Dia yang peluknya sempat menjadi tempat ternyaman, dia yang membuatku mengerti arti kehilangan.
Tiba-tiba aku tergelitik untuk menghadirkan bayangan sosoknya di kepala.
Seperti apa rupamu sekarang?
Setelah berpisah, kita memang sudah tak pernah lagi bertatap muka, bahkan untuk sekedar saling menyapa. Aku tak ingin mengingat penyebab pasti yang membuat kita akhirnya memilih melangkah sendiri-sendiri.
Ah, sudahlah...
Tujuh tahun adalah waktu yang sangat cukup untukmu menghapus semua hal tentang aku. Bahkan mungkin kau sudah tak ingat lagi siapa namaku.
Kamu pasti tidak akan percaya bahwa selama ini aku selalu menunggu pesan singkat darimu.
Bahkan jika boleh jujur, diam-diam aku selalu ingin tahu bagaimana kabarmu, pekerjaanmu atau sekedar bertanya sedang apa kamu.
Lebih tepatnya, rindu.
Tak terasa aku sudah tiba di tempat acara.
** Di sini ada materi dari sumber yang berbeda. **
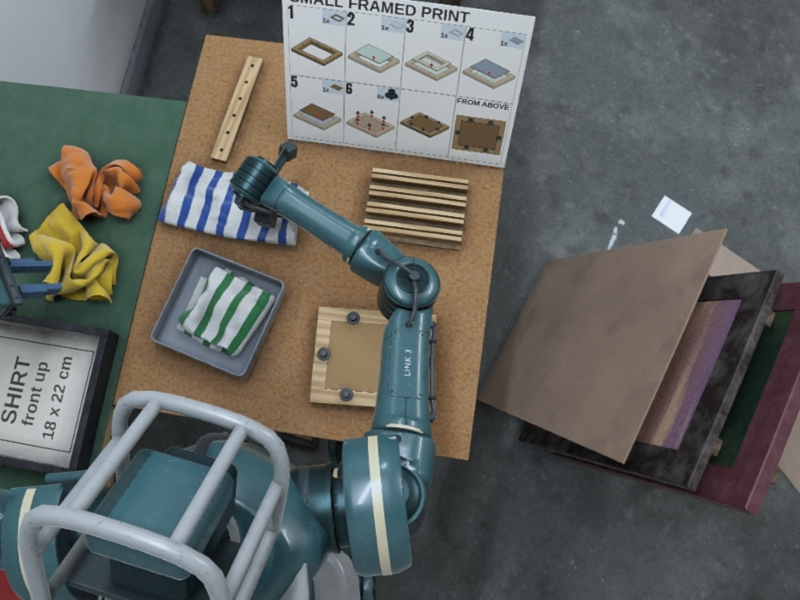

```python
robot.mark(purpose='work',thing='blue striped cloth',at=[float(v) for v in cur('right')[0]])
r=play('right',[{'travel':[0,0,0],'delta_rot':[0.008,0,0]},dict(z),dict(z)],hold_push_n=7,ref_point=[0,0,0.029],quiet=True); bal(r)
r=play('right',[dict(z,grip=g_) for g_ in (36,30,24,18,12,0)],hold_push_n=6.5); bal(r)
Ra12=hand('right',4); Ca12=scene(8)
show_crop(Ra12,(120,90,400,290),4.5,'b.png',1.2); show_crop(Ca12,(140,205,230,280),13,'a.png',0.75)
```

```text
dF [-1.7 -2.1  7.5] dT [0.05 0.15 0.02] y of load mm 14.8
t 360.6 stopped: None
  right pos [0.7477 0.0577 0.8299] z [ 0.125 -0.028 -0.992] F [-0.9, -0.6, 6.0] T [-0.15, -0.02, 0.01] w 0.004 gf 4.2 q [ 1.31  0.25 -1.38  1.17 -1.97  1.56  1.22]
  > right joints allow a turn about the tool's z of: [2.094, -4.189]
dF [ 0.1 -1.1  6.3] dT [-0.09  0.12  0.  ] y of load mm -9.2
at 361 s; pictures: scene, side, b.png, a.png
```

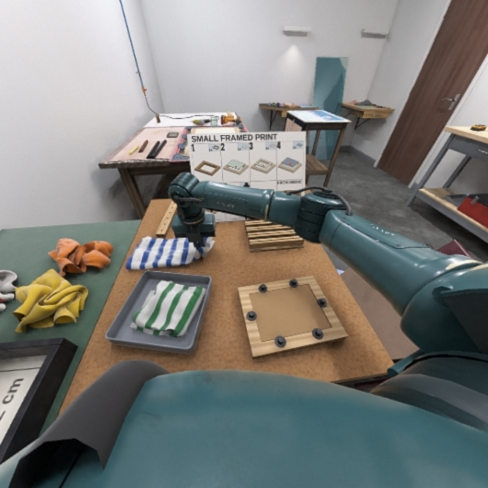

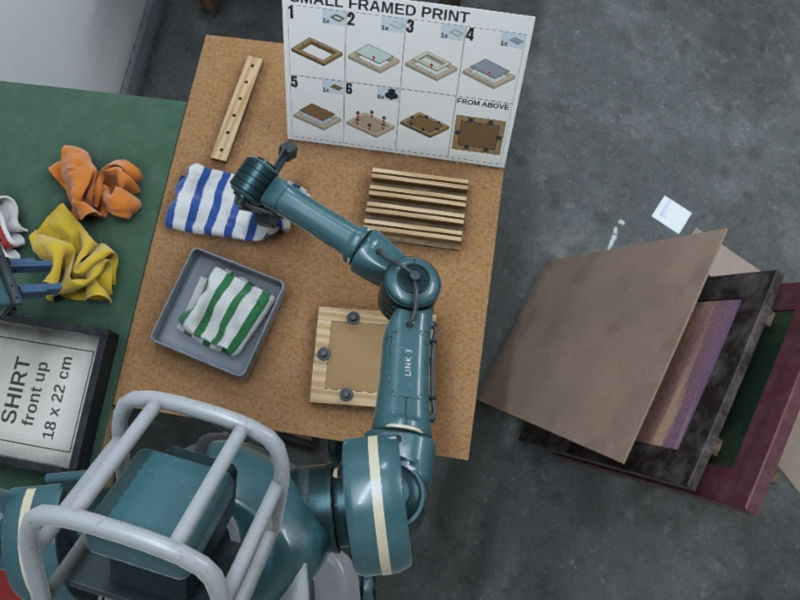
Ternyata belum terlambat. Untungnya panitia sudah melakukan reservasi, sehingga aku tak perlu khawatir akan kehabisan tempat duduk seandainya datang terlambat. Setelah memarkir mobil, aku berjalan memasuki restoran yang cukup terkenal di kawasan Bogor itu. Ramai. Semua wajah terlihat tak asing, namun sudah tampak berbeda. Aku menyapa kawan-kawan dekatku. Sudah lama sekali rasanya tak berbagi cerita. Beberapa dari mereka datang bersama pasangan, bahkan sudah ada yang berkeluarga. Sisanya, harus berbesar hati datang seorang diri, seperti aku. Mungkin aku terlampau sibuk hingga tertinggal banyak kabar tentang mereka.
Adzan maghrib sekitar tiga puluh menit lagi. Semakin banyak yang datang, suasana pun terasa semakin hangat. Maklum saja, acara ini sekaligus ajang reuni kecil-kecilan untuk kami. Bertemu dengan mereka, aku merasa seperti kembali ke masa-masa SMA dulu. Ceria, penuh tawa, melakukan segala hal sekenanya seperti tanpa beban.
Mataku kembali menjelajah ke setiap sudut ruangan. Aku masih belum menemukan sosoknya.
Dimana dia?
Apa dia tidak datang?
Rasa penasaranku semakin menjadi-jadi.
Bosan.
Aku melangkah keluar ruangan menuju balkon restoran.
Di sini jauh lebih sepi. Aku berdiri sambil berpegangan pada pembatas balkon yang terbuat dari kayu-kayu. Ku tutup mataku sambil menikmati hembusan angin sore yang menerpa wajahku.
Sejuk sekali.
Beberapa saat kemudian aku menghirup aroma parfum yang tak asing bagiku.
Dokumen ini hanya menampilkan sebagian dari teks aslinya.